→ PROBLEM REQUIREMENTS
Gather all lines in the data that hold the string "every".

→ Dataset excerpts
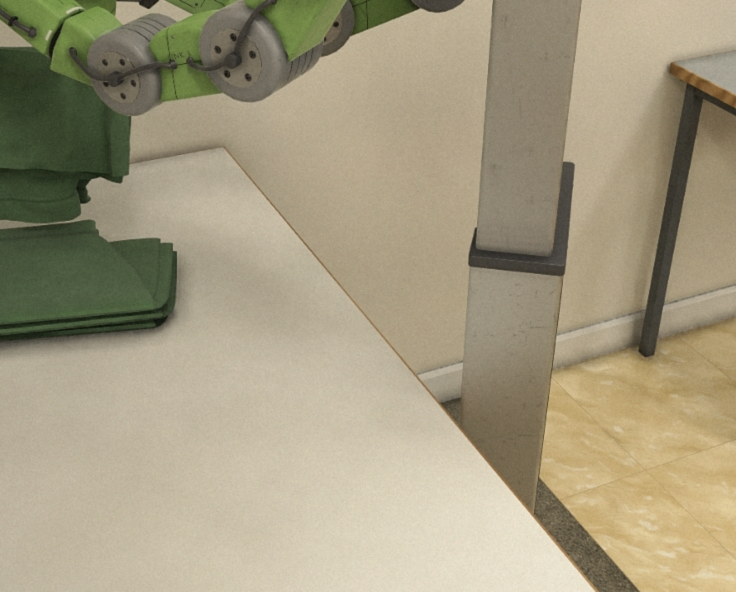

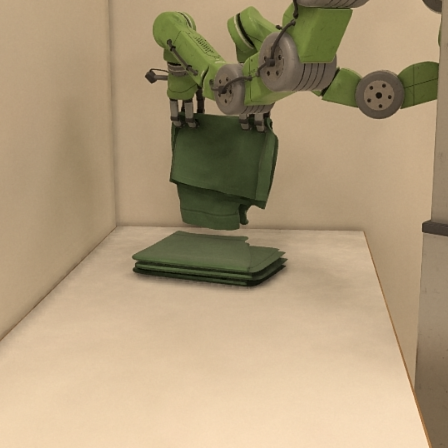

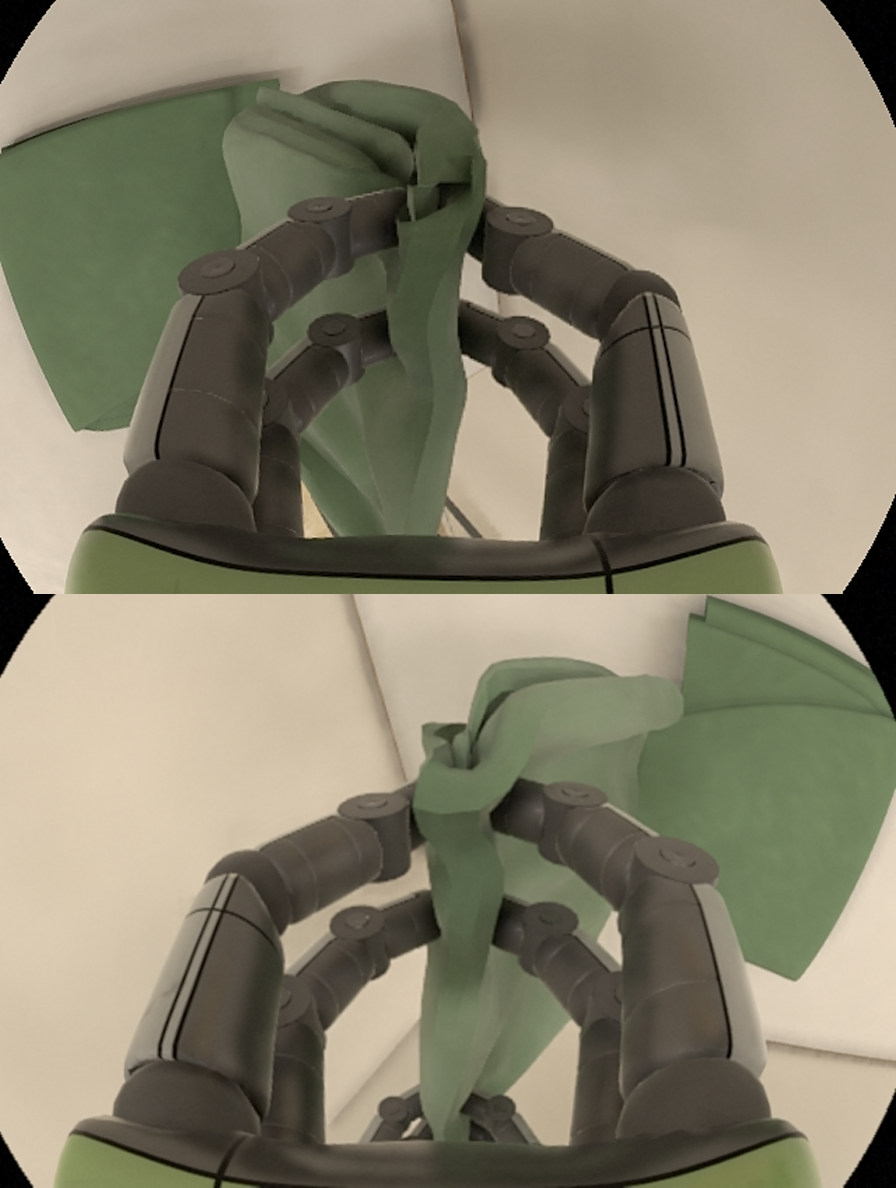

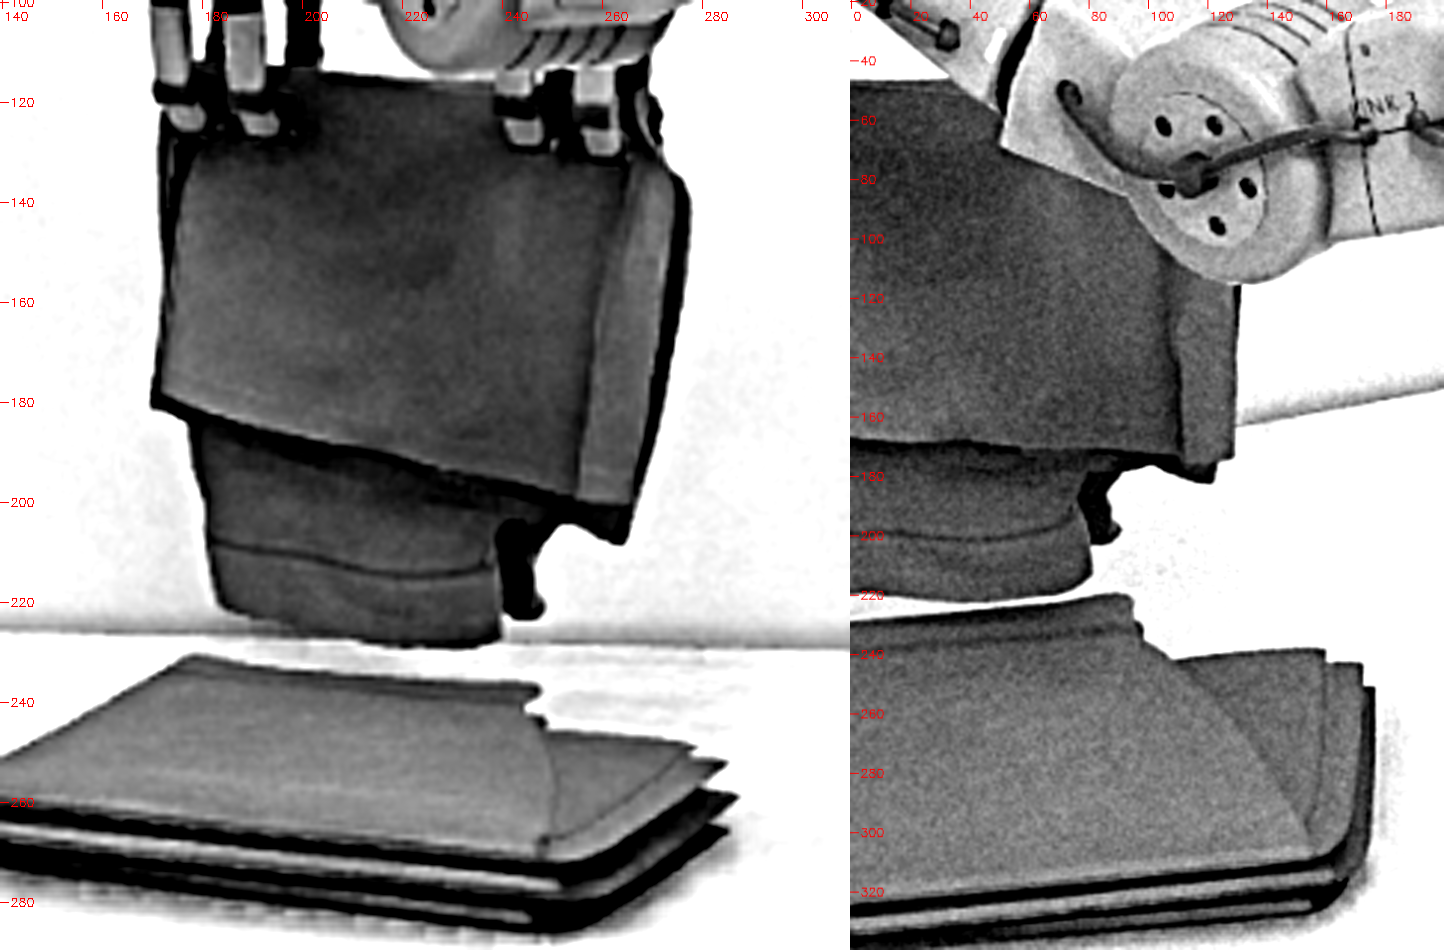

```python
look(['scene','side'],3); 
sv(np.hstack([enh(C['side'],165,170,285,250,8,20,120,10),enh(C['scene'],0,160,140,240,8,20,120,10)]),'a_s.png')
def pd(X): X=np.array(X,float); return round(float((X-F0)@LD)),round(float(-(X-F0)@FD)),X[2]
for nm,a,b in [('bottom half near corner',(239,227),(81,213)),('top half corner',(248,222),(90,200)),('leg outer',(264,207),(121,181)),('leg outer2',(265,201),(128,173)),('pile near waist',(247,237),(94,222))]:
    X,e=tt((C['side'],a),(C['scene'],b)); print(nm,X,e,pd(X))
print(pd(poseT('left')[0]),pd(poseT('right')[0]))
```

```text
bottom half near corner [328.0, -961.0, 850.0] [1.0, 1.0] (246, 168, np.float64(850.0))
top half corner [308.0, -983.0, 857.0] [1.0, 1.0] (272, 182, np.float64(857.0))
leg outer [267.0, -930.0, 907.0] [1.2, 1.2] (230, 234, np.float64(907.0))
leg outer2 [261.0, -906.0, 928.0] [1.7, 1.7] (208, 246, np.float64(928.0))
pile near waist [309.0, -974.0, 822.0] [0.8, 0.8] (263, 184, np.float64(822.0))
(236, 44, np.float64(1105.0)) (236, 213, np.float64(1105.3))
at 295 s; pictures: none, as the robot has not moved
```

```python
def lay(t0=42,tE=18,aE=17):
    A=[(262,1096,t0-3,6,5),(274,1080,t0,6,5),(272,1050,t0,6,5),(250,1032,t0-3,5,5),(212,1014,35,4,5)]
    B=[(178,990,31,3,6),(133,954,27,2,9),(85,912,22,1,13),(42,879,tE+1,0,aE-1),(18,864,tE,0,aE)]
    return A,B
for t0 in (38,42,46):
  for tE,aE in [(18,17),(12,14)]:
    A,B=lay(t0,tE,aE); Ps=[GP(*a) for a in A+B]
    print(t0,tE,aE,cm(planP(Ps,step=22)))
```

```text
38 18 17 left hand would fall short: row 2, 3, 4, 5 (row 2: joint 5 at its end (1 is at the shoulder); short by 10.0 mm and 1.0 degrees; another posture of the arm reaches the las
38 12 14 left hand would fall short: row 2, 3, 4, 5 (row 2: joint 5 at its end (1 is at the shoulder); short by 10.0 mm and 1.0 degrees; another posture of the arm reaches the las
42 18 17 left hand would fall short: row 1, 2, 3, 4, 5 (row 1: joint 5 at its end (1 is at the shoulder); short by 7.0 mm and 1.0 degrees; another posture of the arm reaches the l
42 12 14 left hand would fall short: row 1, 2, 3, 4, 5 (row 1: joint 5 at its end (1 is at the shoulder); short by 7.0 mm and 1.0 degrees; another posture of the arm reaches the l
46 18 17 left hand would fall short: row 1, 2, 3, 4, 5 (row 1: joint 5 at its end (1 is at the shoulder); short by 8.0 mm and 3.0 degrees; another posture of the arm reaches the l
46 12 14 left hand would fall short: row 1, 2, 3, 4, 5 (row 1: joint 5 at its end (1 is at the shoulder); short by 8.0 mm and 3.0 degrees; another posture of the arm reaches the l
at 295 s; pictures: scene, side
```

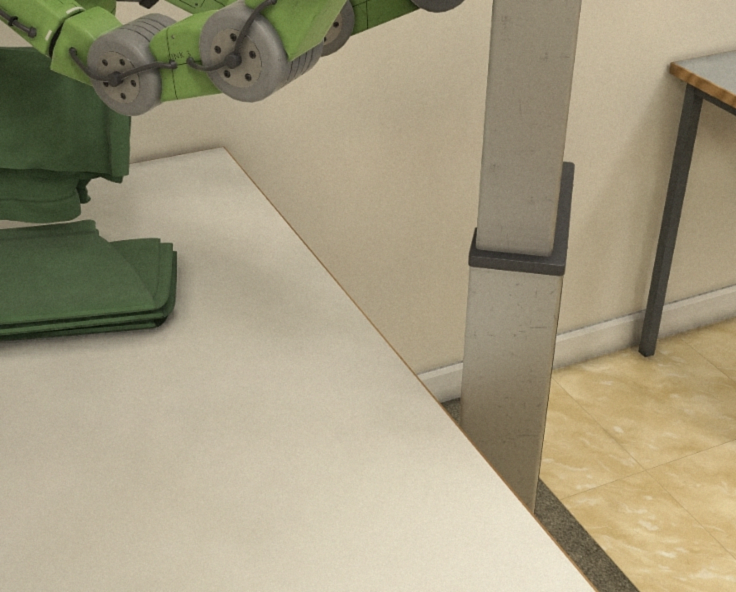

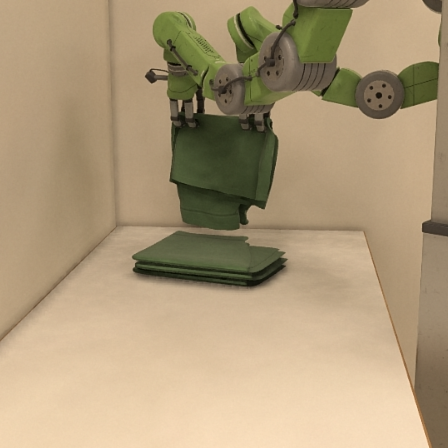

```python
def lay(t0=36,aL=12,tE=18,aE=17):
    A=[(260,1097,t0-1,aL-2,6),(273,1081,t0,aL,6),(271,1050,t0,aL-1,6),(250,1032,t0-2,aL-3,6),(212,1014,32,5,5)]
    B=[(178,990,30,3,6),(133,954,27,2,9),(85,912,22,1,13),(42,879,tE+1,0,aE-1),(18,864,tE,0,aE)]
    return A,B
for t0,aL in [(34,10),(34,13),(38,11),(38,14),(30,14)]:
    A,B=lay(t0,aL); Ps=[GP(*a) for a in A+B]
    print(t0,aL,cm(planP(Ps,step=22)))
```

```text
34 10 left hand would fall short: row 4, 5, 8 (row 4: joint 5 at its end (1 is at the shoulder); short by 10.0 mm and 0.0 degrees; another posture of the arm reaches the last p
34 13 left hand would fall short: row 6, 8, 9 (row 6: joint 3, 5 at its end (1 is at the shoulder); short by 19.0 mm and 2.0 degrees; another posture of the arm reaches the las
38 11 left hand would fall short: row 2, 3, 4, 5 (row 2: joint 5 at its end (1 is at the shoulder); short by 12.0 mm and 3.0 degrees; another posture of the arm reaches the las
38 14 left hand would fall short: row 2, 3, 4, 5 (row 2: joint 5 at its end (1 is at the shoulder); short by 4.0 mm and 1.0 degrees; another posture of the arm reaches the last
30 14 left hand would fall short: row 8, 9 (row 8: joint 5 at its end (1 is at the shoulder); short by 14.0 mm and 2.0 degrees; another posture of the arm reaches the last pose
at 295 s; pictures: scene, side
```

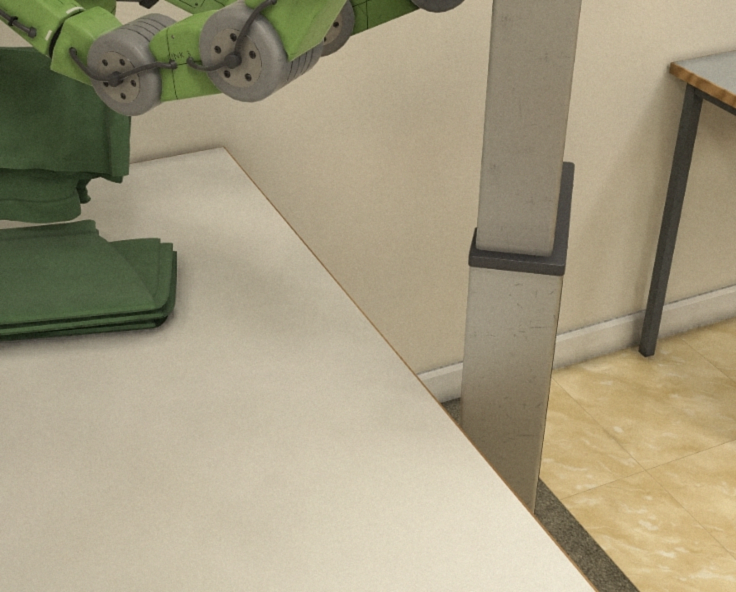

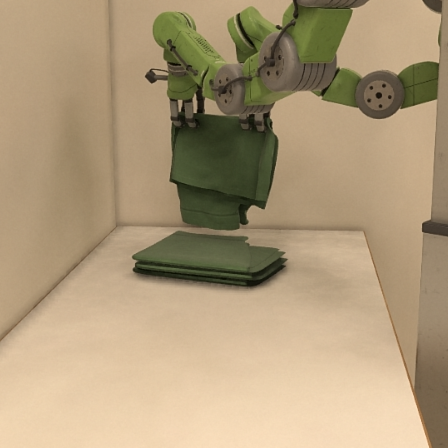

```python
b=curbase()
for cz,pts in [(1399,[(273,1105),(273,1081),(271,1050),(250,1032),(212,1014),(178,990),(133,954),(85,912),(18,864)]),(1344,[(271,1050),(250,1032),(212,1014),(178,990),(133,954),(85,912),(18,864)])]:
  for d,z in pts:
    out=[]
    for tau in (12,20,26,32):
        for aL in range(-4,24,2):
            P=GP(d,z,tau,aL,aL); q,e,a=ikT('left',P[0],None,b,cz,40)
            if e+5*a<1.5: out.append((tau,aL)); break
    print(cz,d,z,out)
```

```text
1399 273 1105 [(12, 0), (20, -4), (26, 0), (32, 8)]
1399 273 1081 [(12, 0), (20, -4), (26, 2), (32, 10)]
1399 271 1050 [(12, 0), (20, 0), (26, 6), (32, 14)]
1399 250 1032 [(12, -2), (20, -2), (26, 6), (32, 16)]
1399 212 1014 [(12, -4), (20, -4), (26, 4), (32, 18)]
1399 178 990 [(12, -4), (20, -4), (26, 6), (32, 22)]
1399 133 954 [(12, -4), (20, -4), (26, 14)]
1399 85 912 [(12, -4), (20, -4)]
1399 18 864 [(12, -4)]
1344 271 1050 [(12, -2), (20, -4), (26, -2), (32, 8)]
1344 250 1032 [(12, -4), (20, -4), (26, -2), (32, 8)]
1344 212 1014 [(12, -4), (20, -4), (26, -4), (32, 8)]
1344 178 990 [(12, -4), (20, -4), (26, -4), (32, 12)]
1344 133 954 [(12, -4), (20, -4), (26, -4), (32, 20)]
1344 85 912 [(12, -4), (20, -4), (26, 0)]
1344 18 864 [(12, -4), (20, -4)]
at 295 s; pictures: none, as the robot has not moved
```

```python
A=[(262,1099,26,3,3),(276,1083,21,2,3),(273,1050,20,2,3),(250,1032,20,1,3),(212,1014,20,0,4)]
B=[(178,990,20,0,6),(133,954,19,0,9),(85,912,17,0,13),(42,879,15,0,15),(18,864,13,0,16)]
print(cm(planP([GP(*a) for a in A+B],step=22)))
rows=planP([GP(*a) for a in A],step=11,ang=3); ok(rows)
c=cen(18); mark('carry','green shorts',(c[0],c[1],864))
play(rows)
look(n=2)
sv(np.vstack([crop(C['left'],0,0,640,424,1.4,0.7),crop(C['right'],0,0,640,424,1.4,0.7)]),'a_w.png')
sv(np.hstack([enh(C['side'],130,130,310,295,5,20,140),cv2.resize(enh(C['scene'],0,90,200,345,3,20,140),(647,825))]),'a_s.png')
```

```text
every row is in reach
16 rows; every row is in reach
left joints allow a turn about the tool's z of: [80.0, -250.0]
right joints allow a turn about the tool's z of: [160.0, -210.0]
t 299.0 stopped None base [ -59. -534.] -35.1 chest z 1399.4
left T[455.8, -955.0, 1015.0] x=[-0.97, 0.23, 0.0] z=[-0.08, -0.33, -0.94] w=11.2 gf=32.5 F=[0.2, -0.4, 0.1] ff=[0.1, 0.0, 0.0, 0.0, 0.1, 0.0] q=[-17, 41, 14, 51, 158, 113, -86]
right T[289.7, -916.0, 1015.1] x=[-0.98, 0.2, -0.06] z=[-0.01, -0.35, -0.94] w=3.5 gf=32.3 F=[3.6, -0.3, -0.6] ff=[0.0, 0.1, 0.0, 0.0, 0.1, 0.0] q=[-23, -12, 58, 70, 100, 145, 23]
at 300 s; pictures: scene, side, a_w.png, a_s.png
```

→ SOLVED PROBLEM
every row is in reach
16 rows; every row is in reach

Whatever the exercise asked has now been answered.